How IDIQ Contracts Work
An IDIQ contract is an umbrella agreement that establishes the terms, labor categories, rates, and scope of services that a contractor can provide. But the actual work is ordered later through individual task orders (for services) or delivery orders (for products). Think of it as a hunting license — the IDIQ gives you permission to compete for work, but you still have to win each order.
The IDIQ itself specifies a minimum guaranteed amount (often as low as $500) and a maximum ceiling that can range from millions to billions of dollars. The government is only obligated to order the minimum amount, and there’s no guarantee of any particular volume beyond that. Your actual revenue depends entirely on winning individual task orders.
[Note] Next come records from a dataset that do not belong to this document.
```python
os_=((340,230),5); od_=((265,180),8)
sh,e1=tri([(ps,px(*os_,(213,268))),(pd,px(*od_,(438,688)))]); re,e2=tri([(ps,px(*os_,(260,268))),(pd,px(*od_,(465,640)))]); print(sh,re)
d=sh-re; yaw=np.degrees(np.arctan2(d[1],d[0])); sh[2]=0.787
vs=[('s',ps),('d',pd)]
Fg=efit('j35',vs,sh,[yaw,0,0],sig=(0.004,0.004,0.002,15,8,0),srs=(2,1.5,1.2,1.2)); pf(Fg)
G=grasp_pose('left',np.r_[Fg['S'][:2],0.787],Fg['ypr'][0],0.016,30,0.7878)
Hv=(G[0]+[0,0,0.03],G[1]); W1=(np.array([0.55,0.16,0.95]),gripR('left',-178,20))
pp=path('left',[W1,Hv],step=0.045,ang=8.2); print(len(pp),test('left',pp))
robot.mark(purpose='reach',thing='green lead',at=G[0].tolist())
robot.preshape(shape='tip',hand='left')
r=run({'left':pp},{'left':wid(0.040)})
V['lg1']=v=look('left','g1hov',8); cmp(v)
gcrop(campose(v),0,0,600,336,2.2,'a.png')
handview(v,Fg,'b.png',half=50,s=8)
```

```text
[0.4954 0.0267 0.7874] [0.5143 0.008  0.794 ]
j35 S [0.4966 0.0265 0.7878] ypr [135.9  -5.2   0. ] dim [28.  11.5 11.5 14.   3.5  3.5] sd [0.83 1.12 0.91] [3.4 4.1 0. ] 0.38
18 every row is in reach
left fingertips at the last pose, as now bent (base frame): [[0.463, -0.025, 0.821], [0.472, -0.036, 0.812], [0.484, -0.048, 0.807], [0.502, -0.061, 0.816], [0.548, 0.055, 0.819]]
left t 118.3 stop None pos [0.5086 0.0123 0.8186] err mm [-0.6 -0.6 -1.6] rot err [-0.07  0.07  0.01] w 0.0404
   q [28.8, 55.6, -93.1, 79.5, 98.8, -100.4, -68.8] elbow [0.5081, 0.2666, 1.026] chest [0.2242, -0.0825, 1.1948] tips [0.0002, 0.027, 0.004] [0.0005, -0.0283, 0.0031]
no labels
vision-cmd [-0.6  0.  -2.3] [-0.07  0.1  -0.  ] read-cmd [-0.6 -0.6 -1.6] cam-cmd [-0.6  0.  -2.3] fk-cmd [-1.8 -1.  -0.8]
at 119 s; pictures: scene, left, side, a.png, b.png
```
IDIQs typically run for a base period of 5 years with option periods extending to 10-15 years total. This long duration makes them extremely valuable vehicles for building a federal practice, as each recompetition is costly and risky.
Single-Award vs. Multiple-Award IDIQs
A single-award IDIQ goes to one contractor, who receives all task orders without further competition. These are less common but extremely lucrative when awarded. A multiple-award IDIQ (MA-IDIQ) goes to several qualified contractors (sometimes hundreds), who then compete against each other for individual task orders under the vehicle.
For MA-IDIQs, winning the contract is just the first step. Each task order solicitation goes out only to the pool of IDIQ holders, so competition is limited compared to full-and-open procurements. But you’re competing against other pre-qualified firms, so the competition that does exist is high quality.
Government-wide Acquisition Contracts (GWACs) like OASIS, Alliant 3, and SEWP VI are major MA-IDIQs available to all federal agencies. Agency-specific IDIQs (like a particular agency’s IT support vehicle) are only available to that agency but often have smaller pools and less competition.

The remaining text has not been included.